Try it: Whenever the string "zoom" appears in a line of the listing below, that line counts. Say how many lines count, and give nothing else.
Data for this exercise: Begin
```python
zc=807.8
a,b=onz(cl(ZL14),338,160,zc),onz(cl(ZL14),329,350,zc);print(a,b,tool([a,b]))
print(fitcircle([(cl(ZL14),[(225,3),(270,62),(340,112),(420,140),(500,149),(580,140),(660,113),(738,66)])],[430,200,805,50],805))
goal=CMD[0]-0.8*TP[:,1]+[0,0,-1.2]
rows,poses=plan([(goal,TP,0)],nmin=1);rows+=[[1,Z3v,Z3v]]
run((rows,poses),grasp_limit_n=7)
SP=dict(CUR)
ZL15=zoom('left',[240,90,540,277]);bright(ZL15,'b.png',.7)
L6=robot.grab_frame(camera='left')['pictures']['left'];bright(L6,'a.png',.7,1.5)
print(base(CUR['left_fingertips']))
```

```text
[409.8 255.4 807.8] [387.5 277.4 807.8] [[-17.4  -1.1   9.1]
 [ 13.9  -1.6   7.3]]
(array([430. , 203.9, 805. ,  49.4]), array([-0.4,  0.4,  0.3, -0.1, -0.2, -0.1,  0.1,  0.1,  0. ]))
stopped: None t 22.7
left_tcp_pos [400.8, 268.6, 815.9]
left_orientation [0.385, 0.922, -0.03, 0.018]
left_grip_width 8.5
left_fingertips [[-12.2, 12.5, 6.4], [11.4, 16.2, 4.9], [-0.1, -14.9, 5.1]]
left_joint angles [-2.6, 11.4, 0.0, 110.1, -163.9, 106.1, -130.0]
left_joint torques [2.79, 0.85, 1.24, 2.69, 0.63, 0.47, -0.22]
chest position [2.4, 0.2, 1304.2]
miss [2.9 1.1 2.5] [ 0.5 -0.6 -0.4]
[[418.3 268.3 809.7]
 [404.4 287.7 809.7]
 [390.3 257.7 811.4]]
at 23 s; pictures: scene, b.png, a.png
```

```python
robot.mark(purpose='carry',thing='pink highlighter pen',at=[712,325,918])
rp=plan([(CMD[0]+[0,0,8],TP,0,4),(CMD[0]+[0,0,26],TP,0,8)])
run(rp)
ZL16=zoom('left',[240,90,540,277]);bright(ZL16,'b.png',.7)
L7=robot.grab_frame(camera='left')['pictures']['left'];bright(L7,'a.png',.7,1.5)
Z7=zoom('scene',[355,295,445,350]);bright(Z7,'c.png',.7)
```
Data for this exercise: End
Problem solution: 3